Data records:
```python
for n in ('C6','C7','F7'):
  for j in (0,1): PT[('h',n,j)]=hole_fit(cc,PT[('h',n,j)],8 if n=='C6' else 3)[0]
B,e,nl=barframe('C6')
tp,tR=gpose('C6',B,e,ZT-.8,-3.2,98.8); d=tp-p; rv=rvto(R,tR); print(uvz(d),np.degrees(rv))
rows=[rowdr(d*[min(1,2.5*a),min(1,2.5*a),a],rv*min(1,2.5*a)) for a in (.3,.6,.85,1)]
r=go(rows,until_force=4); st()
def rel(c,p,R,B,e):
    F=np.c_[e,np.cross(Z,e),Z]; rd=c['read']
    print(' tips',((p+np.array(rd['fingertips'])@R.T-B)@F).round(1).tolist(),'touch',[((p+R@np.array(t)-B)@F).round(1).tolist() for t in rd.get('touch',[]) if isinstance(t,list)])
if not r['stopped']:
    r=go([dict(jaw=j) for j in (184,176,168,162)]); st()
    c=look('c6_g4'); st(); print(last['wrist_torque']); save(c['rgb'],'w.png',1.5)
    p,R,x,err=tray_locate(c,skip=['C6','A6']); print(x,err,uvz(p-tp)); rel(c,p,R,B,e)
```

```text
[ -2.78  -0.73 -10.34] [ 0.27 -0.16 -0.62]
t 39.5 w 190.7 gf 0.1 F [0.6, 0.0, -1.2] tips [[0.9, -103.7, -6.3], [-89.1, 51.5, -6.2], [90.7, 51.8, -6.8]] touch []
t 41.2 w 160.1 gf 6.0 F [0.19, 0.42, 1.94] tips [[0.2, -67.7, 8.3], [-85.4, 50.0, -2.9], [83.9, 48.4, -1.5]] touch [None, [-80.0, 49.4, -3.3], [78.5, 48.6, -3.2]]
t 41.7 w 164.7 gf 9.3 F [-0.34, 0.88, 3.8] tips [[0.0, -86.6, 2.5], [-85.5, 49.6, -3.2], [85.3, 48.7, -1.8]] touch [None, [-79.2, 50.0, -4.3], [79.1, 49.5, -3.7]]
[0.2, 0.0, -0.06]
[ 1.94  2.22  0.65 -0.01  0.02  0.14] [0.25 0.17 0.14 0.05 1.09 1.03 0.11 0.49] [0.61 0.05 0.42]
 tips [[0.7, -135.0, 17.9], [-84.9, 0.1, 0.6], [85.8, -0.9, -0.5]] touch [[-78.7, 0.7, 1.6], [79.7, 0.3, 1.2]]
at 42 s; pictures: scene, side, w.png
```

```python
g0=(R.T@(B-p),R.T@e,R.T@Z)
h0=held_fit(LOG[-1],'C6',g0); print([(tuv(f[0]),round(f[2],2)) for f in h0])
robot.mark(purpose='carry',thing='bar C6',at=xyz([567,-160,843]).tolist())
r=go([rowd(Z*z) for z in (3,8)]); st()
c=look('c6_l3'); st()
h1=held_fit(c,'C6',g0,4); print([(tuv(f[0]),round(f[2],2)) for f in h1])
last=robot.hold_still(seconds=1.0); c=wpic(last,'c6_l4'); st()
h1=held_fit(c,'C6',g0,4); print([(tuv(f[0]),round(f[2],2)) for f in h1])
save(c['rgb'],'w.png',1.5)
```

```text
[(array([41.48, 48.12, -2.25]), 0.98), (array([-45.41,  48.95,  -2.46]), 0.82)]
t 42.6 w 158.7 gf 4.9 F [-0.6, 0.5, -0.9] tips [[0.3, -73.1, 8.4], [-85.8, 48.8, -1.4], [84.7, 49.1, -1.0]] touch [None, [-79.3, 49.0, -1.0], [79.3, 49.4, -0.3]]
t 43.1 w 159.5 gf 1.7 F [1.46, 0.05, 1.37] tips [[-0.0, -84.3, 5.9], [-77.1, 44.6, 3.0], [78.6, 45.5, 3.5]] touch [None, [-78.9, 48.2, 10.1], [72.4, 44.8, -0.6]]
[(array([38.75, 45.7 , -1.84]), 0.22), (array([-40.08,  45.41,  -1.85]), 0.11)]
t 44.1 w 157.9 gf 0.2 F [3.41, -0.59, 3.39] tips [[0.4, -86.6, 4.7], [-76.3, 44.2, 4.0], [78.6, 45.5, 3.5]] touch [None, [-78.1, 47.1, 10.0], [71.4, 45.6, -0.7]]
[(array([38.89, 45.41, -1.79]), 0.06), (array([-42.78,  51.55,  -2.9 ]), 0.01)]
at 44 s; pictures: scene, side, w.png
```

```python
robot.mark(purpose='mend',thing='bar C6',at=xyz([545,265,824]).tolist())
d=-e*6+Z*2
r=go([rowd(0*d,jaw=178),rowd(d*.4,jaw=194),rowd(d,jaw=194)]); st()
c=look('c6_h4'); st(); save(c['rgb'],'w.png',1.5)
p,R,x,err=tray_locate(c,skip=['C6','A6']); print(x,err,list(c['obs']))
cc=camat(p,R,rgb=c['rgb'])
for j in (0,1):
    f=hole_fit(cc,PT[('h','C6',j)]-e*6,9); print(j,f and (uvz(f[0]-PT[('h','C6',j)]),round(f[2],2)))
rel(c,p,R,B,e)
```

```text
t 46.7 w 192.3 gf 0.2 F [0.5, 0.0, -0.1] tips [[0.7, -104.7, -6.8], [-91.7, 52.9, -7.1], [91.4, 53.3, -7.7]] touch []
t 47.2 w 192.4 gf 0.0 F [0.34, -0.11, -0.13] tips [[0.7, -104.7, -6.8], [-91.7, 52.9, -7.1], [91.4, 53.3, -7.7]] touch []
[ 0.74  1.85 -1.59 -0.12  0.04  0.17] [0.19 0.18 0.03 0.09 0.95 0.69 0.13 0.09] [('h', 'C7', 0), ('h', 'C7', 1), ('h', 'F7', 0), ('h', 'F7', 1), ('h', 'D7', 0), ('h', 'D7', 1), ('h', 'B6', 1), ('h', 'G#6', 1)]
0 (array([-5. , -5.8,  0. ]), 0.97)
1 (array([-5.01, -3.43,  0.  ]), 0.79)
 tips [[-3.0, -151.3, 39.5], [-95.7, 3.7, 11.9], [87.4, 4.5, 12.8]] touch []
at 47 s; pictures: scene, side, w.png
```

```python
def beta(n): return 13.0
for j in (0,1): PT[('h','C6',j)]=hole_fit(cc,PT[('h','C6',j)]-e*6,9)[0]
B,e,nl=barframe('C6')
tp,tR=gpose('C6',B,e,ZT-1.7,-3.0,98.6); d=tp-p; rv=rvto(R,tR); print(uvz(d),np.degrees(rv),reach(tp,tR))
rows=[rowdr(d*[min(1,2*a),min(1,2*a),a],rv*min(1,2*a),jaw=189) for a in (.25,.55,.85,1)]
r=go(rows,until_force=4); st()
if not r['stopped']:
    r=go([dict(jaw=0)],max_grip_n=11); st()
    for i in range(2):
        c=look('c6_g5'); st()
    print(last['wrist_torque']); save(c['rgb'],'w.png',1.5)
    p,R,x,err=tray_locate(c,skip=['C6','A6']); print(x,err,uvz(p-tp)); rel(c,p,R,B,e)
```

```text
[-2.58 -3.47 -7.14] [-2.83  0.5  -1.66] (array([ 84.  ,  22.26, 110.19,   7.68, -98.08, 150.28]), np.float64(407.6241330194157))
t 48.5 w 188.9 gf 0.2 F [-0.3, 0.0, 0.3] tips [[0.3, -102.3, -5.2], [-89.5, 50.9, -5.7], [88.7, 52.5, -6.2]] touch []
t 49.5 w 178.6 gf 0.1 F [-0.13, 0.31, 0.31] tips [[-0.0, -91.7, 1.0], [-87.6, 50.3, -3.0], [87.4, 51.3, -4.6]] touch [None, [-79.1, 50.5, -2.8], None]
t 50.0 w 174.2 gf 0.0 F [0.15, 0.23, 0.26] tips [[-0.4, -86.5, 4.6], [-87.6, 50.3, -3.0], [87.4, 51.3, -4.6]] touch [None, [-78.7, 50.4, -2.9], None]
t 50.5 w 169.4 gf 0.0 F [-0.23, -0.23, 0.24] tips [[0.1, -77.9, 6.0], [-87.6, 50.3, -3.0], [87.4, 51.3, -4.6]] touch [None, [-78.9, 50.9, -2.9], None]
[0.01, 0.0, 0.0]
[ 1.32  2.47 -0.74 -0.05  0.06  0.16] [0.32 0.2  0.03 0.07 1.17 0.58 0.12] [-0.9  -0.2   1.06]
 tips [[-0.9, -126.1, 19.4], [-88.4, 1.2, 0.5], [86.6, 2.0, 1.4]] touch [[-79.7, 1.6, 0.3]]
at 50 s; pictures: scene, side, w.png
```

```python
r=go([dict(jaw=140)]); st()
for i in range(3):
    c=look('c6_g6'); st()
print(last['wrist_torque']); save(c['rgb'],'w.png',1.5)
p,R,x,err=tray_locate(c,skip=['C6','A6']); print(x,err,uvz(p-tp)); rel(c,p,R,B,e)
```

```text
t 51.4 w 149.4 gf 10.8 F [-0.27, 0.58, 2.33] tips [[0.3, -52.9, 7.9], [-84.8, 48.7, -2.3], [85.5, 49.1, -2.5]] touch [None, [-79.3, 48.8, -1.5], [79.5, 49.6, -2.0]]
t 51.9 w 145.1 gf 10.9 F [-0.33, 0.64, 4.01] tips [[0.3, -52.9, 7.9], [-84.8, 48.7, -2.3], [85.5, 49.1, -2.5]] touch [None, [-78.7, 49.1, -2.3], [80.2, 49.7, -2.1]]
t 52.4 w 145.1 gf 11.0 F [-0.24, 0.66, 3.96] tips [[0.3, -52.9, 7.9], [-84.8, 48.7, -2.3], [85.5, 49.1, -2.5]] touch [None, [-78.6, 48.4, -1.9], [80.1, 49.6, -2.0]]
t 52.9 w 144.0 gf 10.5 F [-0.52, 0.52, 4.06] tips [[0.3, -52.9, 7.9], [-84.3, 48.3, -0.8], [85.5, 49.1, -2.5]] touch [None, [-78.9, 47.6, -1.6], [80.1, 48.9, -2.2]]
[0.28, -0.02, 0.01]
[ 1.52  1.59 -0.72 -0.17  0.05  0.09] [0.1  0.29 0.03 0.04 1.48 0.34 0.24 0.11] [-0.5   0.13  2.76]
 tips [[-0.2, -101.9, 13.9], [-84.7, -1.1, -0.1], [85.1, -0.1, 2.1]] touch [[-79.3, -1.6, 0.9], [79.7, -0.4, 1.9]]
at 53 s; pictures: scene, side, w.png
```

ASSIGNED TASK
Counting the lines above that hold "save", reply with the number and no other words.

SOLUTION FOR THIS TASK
5